Another consequence of beetle damage to plants is viral and bacterial infection. Even if the actual damage is minor, the injury can facilitate the entry of pathogens that can be lethal to the plant. This beetle is a vector for the pathogens that cause many forms of plant disease, including cowpea mosaic virus, cowpea severe mosaic virus, cowpea chlorotic mottle virus, bean rugose mosaic virus, bean mild mosaic virus, quail pea mosaic virus, squash mosaic virus, melon necrotic spot virus, and bacterial wilt.

Insecticides are used to control this species, mainly to target the larvae in the roots. The mermithid nematode Filipjevimermis leipsandra has been studied as a possible agent of biological pest control. Another entomopathogenic nematode, Steinernema carpocapsae, will also attack this species.

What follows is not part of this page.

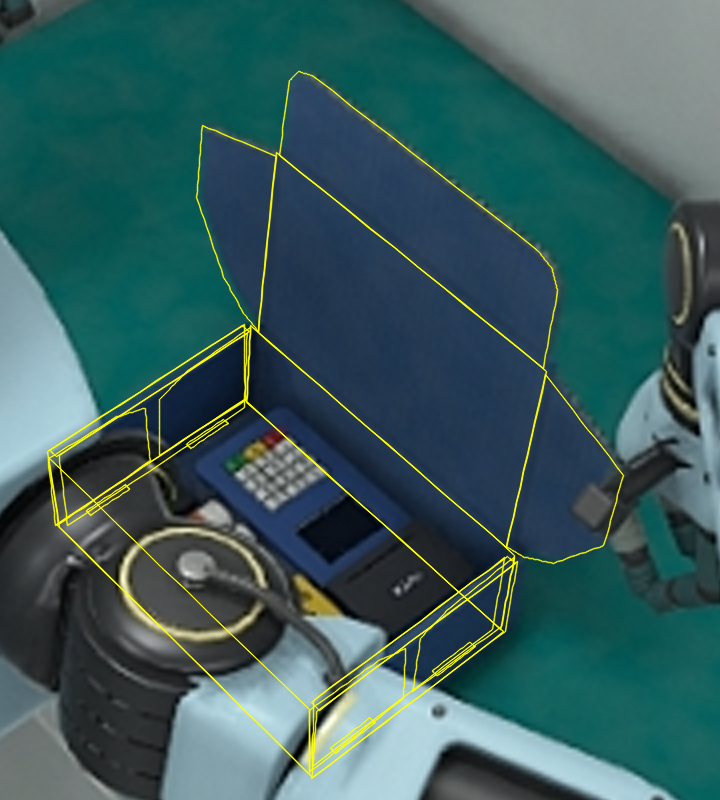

Some plants are more resistant to the beetle than others. It was noted that in romaine lettuce crops, the cultivar 'Valmaine' is resistant to attack, while 'Tall Guzmaine' is not. Later studies suggest that the latex produced by 'Valmaine' is repellent to the beetle.

==Ecology==
Natural enemies of the beetle include ants, which prey on its eggs, particularly in the tropics. A Heterorhabditis nematode isolated from the larva of this beetle has been demonstrated to be a parasite that causes rapid mortality. It is also a host to the tachinid fly parasitoid Celatoria compressa.

==Names==
Other common names for the insect include belted cucumber beetle in English, tortuguilla de franjas verdes del pepino, mayatito con bandas verdes, catarinita doradilla, and gusano alfilerillo in Spanish, and chrysomélide rayée du conconbre in French.